11 p.m.: In view of the danger of a nuclear catastrophe in the Ukrainian nuclear power plant Zaporizhia, the UN Security Council is to meet for a crisis meeting on Thursday, according to diplomatic circles. According to information from the AFP news agency from UN circles in New York, the 15 member states of the Security Council want to discuss the situation in Zaporizhia at the request of Russia. Heavy shelling has been reported from the area around the nuclear power plant for days.
Alongside China, France, Great Britain and the USA, Russia is a permanent member of the Security Council and has veto rights there. According to information from Security Council Presidency circles, the meeting is scheduled to take place on Thursday at 3:00 p.m. local time (9:00 p.m. CEST). China currently holds the presidency.
According to Ukrainian sources, at least 14 people died in bomb attacks on Tuesday evening in the vicinity of the Zaporizhia nuclear power station. Russia and Ukraine have been blaming each other for the attacks in the region for days.
Located in the south of Ukraine, the plant is the largest nuclear power plant in Europe and has six of the 15 Ukrainian nuclear reactors.
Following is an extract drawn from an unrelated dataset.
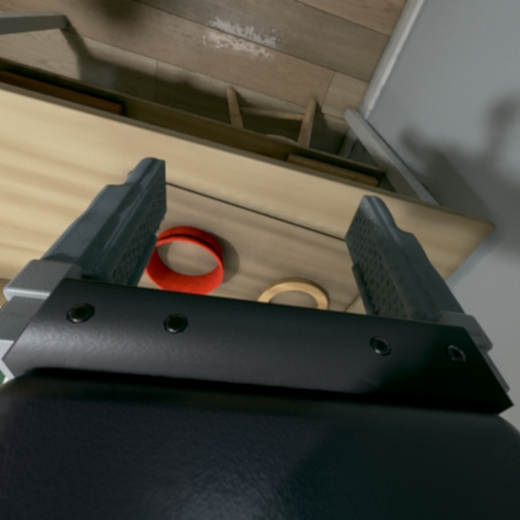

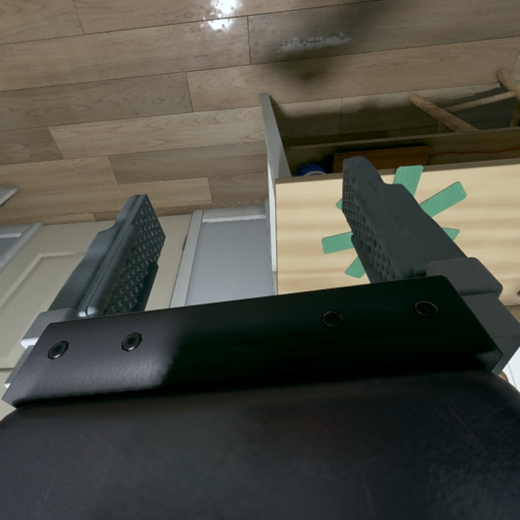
It has been occupied by the Russian army since early March and is not far from the Crimean Peninsula, which Russia annexed in 2014.
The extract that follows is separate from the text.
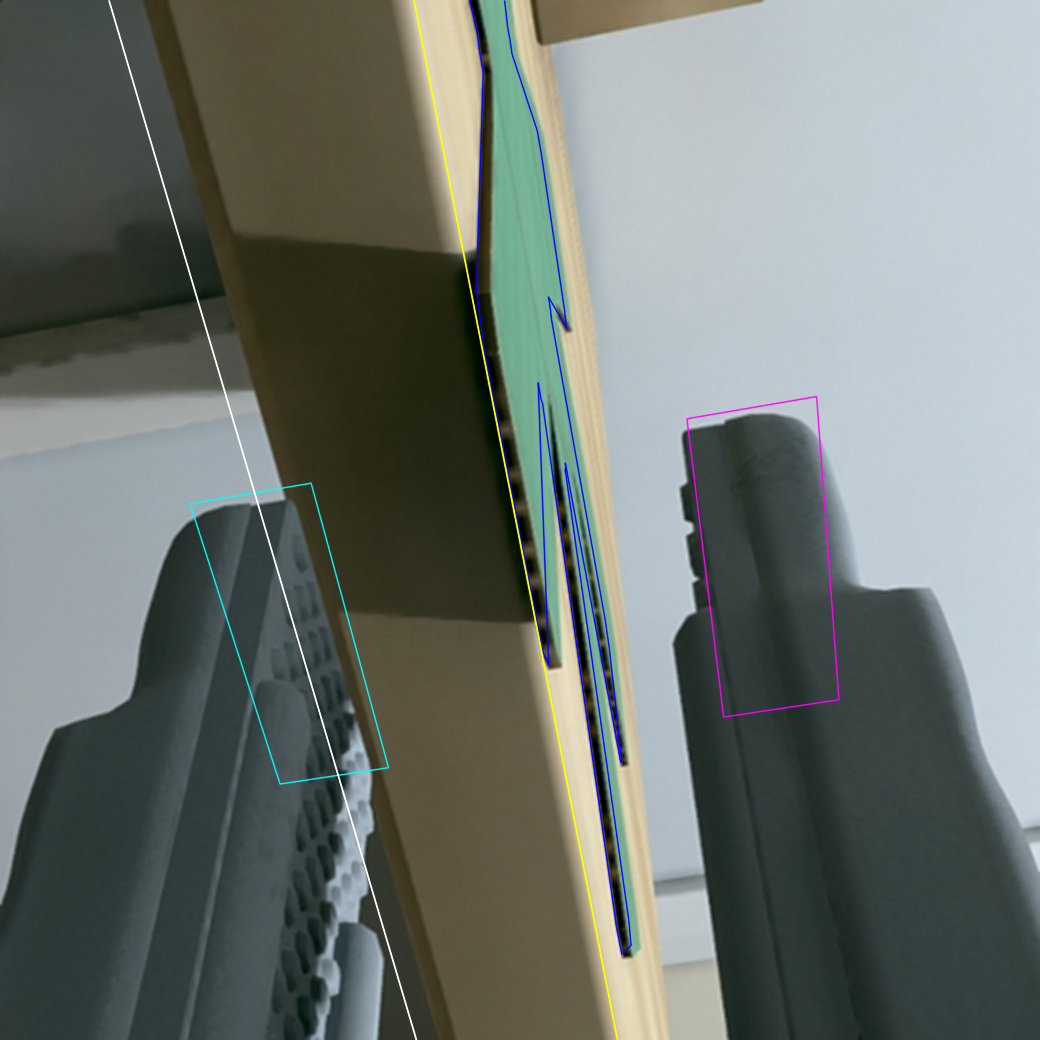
The G7 group of seven major industrialized countries urged Russia on Wednesday to withdraw its army from the nuclear power plant site. “It is Russia’s continued dominance over the nuclear power plant that is endangering the region,” the G7 foreign ministers said in a joint statement. At the weekend, the International Atomic Energy Agency (IAEA) was “alarmed” by the situation on the ground and warned of a “very real danger of a nuclear catastrophe”.
6:57 p.m .: Ukraine has threatened to cut the power lines if the Zaporizhia nuclear power plant is connected to the Crimean peninsula annexed by Russia. “I think our armed forces will be ready if necessary,” Enerhoatom head Petro Kotin told the RBK-Ukrainian agency on Wednesday. This could happen before the power plant is disconnected from the Ukrainian grid.
According to Kotin, Russia has long wanted to connect the nuclear power plant to Crimea. “To do this, the power plant must be completely disconnected from the Ukrainian energy system and connected to the line that connects Crimea to the Kakhovka hydroelectric power plant,” explained the 61-year-old. Kotin also said that Ukrainian troops would shell power lines if Russia connected the nuclear power plant to its grid.
If the power plant failed, the power supply for the entire Russian-occupied south would be at risk. Russia attacked Ukraine in late February and then occupied Europe’s largest nuclear power plant, Zaporizhia, in early March.